Yes, we do programming projects for courses like Data structure, Operating System, Artificial Intelligence and etc. But these assignments aim to enhance the students’ knowledge in the particular topics. The code is never graded based on how professional it is written. Take Operating System as an example, the assignments aim to enhance the students’ knowledge on the concepts of thread and the OS scheduling algorithms but they are never designed to train students on writing good multi-threaded programs. The textbooks used in class teach about mutex and semaphore but they do not teach how to use them effectively. How many students, after taking an OS class, can design a thread-safe stack? I bet that most of them know what threads are and what a stack is, but few can design an efficient and effective thread-safe stack class.

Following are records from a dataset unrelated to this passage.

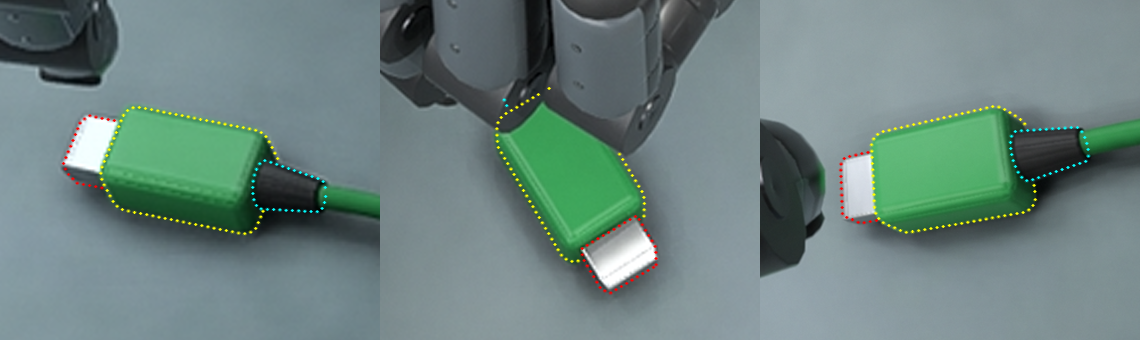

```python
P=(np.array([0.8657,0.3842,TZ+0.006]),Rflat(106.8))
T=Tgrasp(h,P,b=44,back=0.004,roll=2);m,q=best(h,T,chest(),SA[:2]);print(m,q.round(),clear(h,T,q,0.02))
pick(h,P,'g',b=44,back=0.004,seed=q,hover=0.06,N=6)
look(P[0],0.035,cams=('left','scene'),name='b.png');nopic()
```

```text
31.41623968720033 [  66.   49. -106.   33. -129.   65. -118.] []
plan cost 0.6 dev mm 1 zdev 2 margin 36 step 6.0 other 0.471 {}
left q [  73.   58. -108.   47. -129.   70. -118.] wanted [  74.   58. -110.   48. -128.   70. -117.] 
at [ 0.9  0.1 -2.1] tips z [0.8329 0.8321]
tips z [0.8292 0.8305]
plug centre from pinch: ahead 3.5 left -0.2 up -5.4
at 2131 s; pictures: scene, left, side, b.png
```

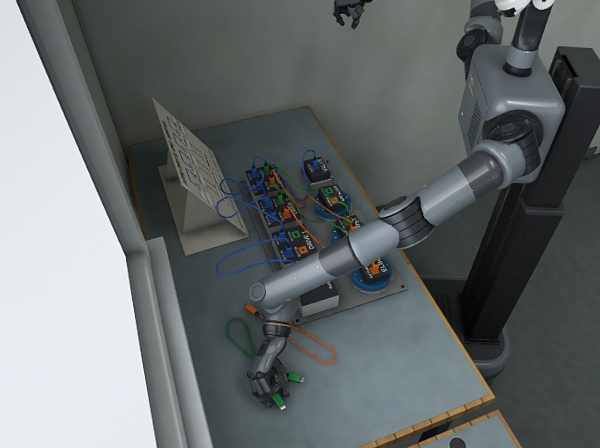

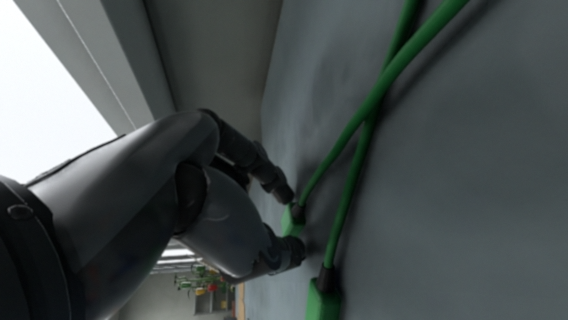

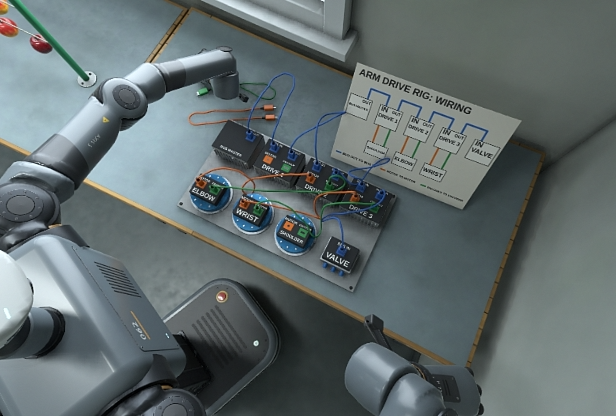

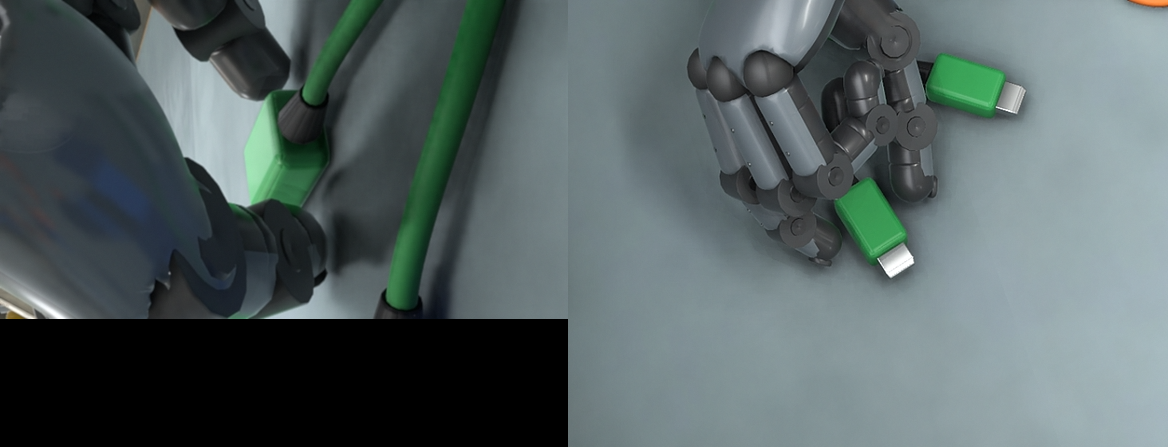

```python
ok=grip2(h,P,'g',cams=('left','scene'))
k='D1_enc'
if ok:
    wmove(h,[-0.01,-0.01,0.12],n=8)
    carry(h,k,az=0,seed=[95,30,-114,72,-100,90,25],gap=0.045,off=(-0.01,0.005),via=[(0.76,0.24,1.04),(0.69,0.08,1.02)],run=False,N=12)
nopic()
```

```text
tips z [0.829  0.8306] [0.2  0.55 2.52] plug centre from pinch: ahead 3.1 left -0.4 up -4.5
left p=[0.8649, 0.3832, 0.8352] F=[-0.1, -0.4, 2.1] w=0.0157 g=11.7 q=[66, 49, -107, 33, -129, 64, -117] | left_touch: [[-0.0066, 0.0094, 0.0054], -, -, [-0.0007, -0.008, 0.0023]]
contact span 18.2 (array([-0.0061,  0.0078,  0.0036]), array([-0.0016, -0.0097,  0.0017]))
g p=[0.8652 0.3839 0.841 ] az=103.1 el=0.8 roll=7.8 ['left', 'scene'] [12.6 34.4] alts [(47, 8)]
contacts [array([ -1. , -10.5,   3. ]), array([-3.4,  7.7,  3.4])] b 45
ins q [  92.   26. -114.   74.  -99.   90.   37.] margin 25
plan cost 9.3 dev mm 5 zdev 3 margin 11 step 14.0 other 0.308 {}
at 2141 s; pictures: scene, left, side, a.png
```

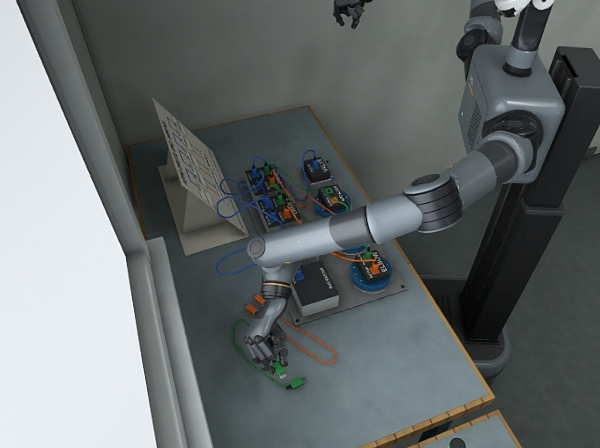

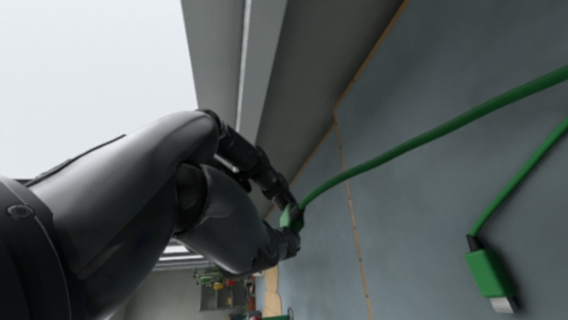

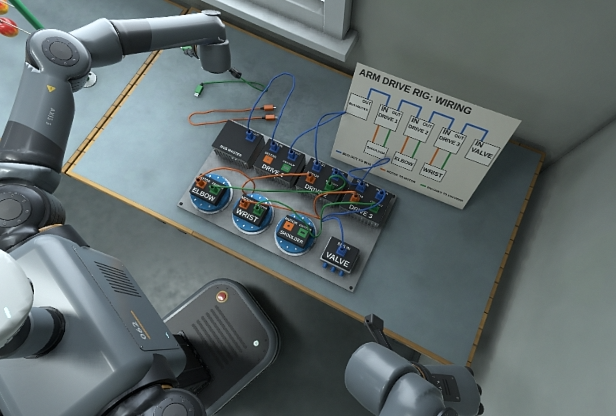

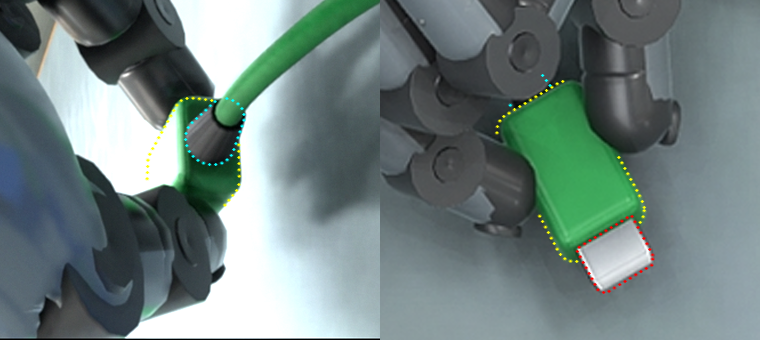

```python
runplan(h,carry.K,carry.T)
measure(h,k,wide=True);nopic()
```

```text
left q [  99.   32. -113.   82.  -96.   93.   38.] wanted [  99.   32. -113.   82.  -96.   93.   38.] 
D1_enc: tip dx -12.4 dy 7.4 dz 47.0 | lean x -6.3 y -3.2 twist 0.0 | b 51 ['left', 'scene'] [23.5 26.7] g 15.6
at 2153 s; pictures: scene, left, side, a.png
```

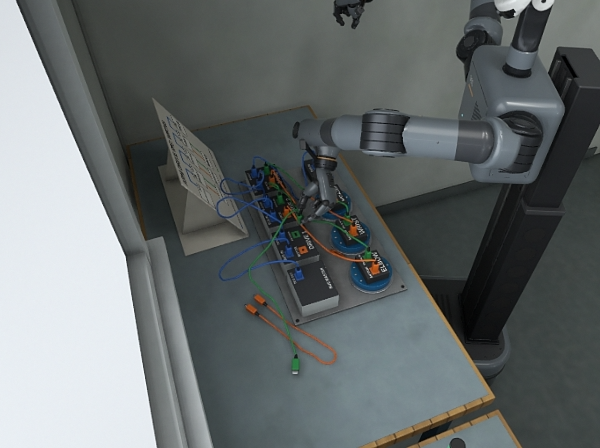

The second problem is faculty. As a university, most faculty members hold doctorate degrees. The undergraduate courses are usually taught by newly graduated doctorate students. These doctorate students are trained to publish journal papers. Many never deliver any industrial applications in their life time (not hands-on anyway). Not only do they not know how to write good code, but they cannot appreciate how important it is to produce good code. For instance, in a Data Structure course, a professor teaches about stack, but he is unlikely to implement a thread-safe stack class for professional use. Without ever working in the industries, it is very difficult for a professor to understand the details and issues associated with using a thread-safe stack. It would even be more difficult for him to appreciate how important it is to provide systematic evidences to show that his class works and is ready for a third-party to use.

One may argue that “Computer Science” is about science so we study Artificial Intelligence, Operating System, etc. Science is about research and innovation. It is not about programming. My dilemma is that if we cannot go to computer science schools to seek qualified programmers, where should we turn to? Also, what exactly is the use of these university trained computer science graduates if they cannot write good code? After all, not everyone becomes a scientist. Most of them are engineers that code the science ideas into real products that benefit our societies.